Transport of Gold Nanoparticles by Vascular Endothelium From Different Human Tissues

Radka Gromnicova et al. PLoS One. .
Free PMC article

Abstract

The selective entry of nanoparticles into target tissues is the key factor which determines their tissue distribution. Entry is primarily controlled by microvascular endothelial cells, which have tissue-specific properties. This study investigated the cellular properties involved in selective transport of gold nanoparticles (<5 nm) coated with PEG-amine/galactose in two different human vascular endothelia. Kidney endothelium (ciGENC) showed higher uptake of these nanoparticles than brain endothelium (hCMEC/D3), reflecting their biodistribution in vivo. Nanoparticle uptake and subcellular localisation was quantified by transmission electron microscopy. The rate of internalisation was approximately 4x higher in kidney endothelium than brain endothelium. Vesicular endocytosis was approximately 4x greater than cytosolic uptake in both cell types, and endocytosis was blocked by metabolic inhibition, whereas cytosolic uptake was energy-independent. The cellular basis for the different rates of internalisation was investigated. Morphologically, both endothelia had similar profiles of vesicles and cell volumes. However, the rate of endocytosis was higher in kidney endothelium. Moreover, the glycocalyces of the endothelia differed, as determined by lectin-binding, and partial removal of the glycocalyx reduced nanoparticle uptake by kidney endothelium, but not brain endothelium. This study identifies tissue-specific properties of vascular endothelium that affects their interaction with nanoparticles and rate of transport.
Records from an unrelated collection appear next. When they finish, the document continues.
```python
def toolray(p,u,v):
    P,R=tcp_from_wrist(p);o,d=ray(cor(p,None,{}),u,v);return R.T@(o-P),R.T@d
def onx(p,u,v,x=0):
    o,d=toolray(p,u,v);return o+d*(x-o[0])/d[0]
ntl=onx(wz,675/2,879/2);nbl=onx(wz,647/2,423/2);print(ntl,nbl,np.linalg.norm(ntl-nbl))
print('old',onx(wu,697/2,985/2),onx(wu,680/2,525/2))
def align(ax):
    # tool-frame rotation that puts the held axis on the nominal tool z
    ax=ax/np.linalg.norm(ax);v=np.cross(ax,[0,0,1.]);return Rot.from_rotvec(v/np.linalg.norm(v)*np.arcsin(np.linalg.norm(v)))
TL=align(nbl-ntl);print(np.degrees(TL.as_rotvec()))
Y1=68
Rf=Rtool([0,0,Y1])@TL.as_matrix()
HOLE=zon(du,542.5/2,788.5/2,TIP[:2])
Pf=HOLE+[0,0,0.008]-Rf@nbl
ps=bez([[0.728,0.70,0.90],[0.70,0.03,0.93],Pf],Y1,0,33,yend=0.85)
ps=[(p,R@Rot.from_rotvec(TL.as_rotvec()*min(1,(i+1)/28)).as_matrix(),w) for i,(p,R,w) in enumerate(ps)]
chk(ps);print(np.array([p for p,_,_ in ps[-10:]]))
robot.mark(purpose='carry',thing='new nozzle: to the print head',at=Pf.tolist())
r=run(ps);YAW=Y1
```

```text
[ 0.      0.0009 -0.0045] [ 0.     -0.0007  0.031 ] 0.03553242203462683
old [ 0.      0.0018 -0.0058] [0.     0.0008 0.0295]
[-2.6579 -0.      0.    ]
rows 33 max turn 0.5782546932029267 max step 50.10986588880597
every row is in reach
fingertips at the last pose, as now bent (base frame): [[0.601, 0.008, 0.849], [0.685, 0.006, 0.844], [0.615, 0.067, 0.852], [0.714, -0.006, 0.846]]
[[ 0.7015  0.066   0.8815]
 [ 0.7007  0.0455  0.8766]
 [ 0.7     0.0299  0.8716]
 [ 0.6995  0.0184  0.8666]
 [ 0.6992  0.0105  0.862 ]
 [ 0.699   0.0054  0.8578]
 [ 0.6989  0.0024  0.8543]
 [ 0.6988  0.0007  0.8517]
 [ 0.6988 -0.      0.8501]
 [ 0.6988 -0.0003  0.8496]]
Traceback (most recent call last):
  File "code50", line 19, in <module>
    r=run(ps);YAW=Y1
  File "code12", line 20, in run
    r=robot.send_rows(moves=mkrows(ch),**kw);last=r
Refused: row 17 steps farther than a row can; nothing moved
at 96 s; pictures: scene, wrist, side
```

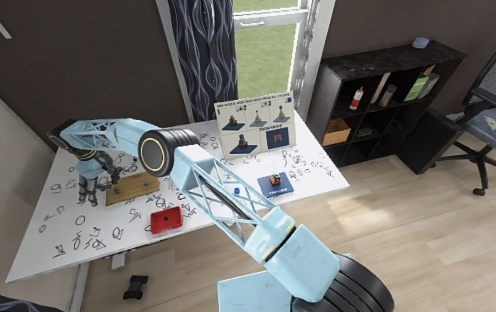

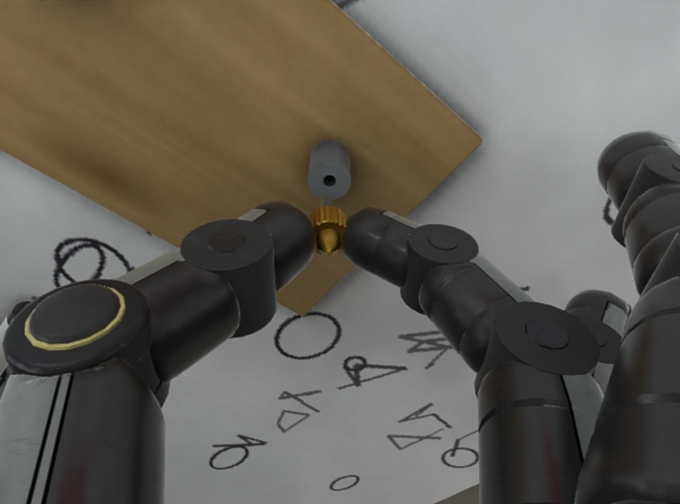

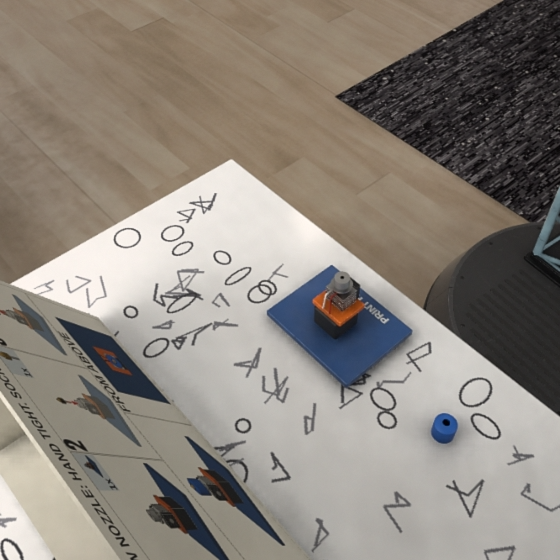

Conflict of interest statement

PW holds share options in Midatech Pharma plc. DM was previously on the Scientific advisory board of this company (until May 2016). This association does not alter our adherence to PLOS ONE policies on sharing data and materials.

Figures

Fig 1
Fig 1. Characteristics of PEG-amine/galactose gold nanoparticles.
(A) Schematic of nanoparticle organization. (B) Size distribution of nanoparticles (mean size ± s.d.). (C) High resolution electron microscopy of <4 nm nanoparticles (scale bar = 5 nm). (D) Absorbance spectrum of the nanoparticles.
Fig 2
Fig 2. Uptake of PEG-amine/galactose gold nanoparticles by brain endothelial cells.
(A) Localisation of nanoparticles at 3hrs (t-test, ** P<0.01). (B) Effect of temperature on nanoparticle uptake into vesicles at 3hrs (t-test, ** P<0.01). (C). Effect of inhibitors of active transport sodium azide/2-deoxy glucose on uptake of nanoparticles at 2 hrs (one-way ANOVA, Tukey’s post test ** P<0.001). (D) Cell membrane integrity/viability test after treatment with sodium azide/2-deoxy glucose, for 2 or 4hrs. Digitonin is a positive control for cell death. All bars show mean ± SEM and are all based on 3-independent experiments.
Fig 3
Fig 3. Location of PEG-amine/galactose nanoparticles in a brain vessel in vivo.
Silver-enhanced electron micrograph of a microvessel of rat cerebral cortex, 10 minutes after intracarotid infusion of 50 μg (Au) of nanoparticles. Arrows indicate nanoparticles in the endothelium. Scale bar = 500 nm.
Fig 4
Fig 4. Uptake of nanoparticles by kidney or brain endothelial cells.
Internalisation of PEG-amine/galactose gold nanoparticles into vesicles or cytosol of brain (hCMEC/D3) or kidney (ciGENC) endothelial cells at 3 hrs. Data are mean ± SEM of 3 independent experiments (ANOVA followed by Tukey’s multiple comparison test, P<0.01).
Fig 5
Fig 5. TEM of PEG-amine/galactose nanoparticles in endothelial cells.
Silver-enhanced nanoparticles in endothelial cells, 3 hrs after their application to the apical (upper) cell surface. (A) Brain endothelial cells, hCMEC/D3. (B) Kidney endothelial cells, ciGENC. Scale bar = 0.5 μm.
Fig 6
Fig 6. Effect of the endothelial glycocalyx on nanoparticle internalisation.
(A) Binding profile of lectins WGA, WFL and PNA on brain and kidney endothelium. Binding was standardised as a percentage of UEA (standard endothelial marker), showing the mean ± SEM from 3 independent experiments (ANOVA and Tukey’s multiple comparison test, *** P<0.001). Effect of partial removal of glycocalyx (with neuraminidase or endopeptidase) on nanoparticle uptake into cytosol or vesicles, of brain endothelium (B) or kidney endothelium (C), compared with untreated cells (= 100%). (Data shown are mean ± SEM from 3 independent experiments, paired t-test, * P<0.05).
Fig 7
Fig 7. Comparison of the rate of endocytosis and vesicular size in endothelial cells.
(A) Endocytosis of dextran measured by FACS, after 1hr incubation, comparing brain and kidney endothelial cells (mean ± SEM, 3 independent experiments, repeated-measures ANOVA with Bonferroni multiple comparison post test, * P< 0.05). (B) Diameter of vesicles in brain and kidney endothelial cells (mean ± SEM of 3 independent experiments, unpaired t-test, no-significant difference).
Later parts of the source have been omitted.